The competition started as an internal SDSU competition that went statewide in 1990, national in 1991, included schools throughout Canada and Mexico from 1992-1996 and went overseas in 1997.

“Twelve years ago you could win by just coming up with a pure concept for a business,” De Noble said. “But every year we started seeing plans and teams that were getting closer and closer to commercialization.

“Now many of the teams have already raised money, already developed product prototypes and already have sales.”

Second- and third-place winners were awarded $3,500 and $1,500.

Dimensions Furniture, from Indiana University, took second place with a business model that unites objectives of product innovation and low cost in order to provide the highest value to customers. Dimensions plans to market its products solely to discount retailers, office supply superstores and wholesale clubs.

The third-place winner was Zymex Pharmaceuticals from the University of Georgia. The company already has raised $1 million in the first found of financing and plans to start the research firm in June. Zymex wants to use technology to develop new lead compounds for diseases such as AIDS, Alzheimer’s disease and cancer.

Giles Bateman, former chairman of CompUSA and a co-founder of the Price Club, was one of the judges of the event. As a private investor, he said he could see the likelihood of some of the companies getting funded and some of them not getting funded.

“I think most of the business plans I see will start and some of them will succeed,” Bateman said. “I think they are using some interesting technology, and a lot of it is patented and protected technology.”

Bateman presented the Golden Phone Awards, one of the new awards added to the competition this year. He said the winner, which is the team with the best telephone pitch, didn’t make it to the final round and said that was a true lesson of the real business world.

“There are a lot of investors out there, and they see things in different ways,” he said. “Just because you get turned down by one investor doesn’t mean you stop persevering.”

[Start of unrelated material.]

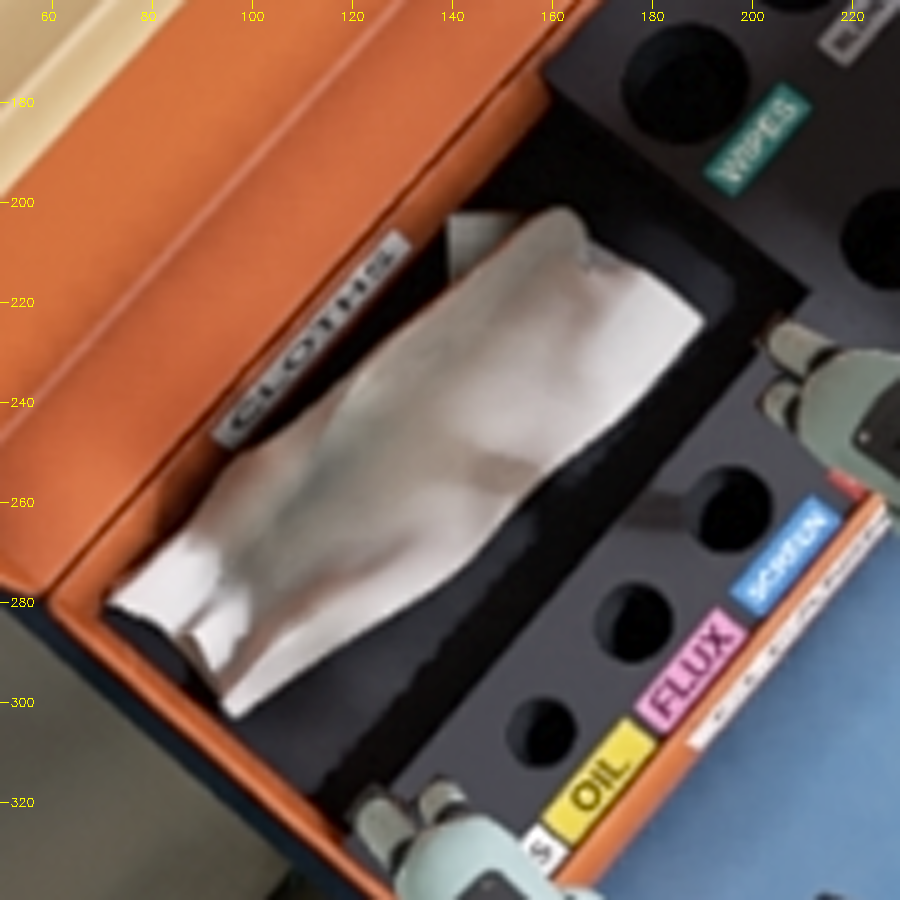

Three recent competition winners did go on to transform their business plans into profitable companies.

SDSU’s 1999 team wrote a winning business plan, and as a result launched Application Technologies, a developer and licenser of new packaging products. The company was showcased in Inc. magazine’s January 2000 issue and later negotiated more than $1.5 million in licensing agreements with pharmaceutical and skin-care firms before being acquired for $4 million.

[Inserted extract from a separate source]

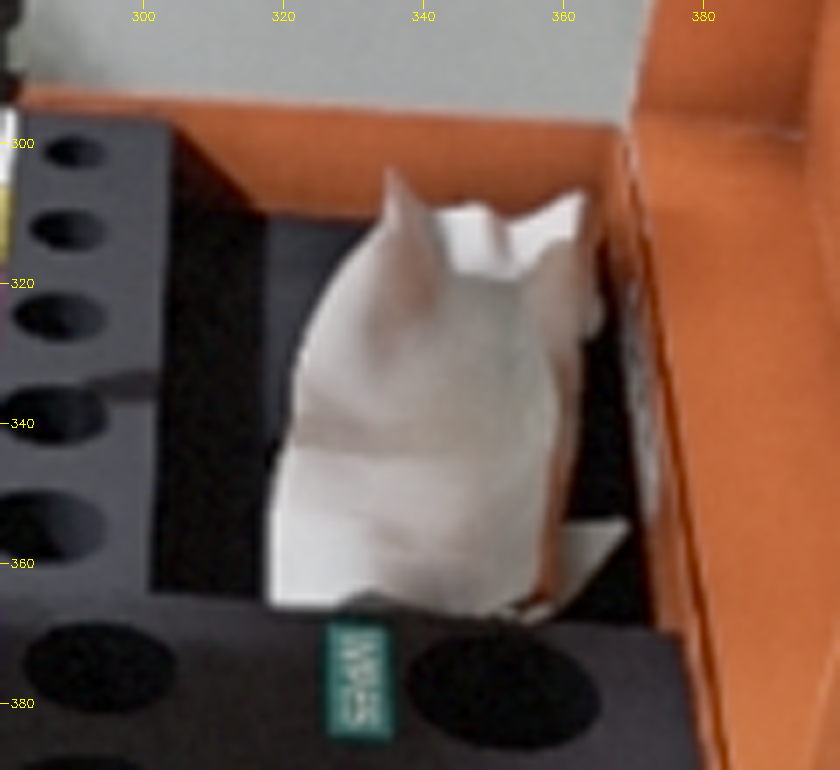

The University of Maryland’s 1999 team developed a plan for Superbuild.com and went on to become hardware.com, an online home improvement site. Today, hardware.com has an inventory of more than 45,000 products.

Kennesaw State University’s 1997 team, Tourdates.com, was acquired by Launch Media for $11.6 million in stock. Clients include AOL/Digital cities, Bellsouth, MP3radio.com, varsitybooks, and Ford Motor Co.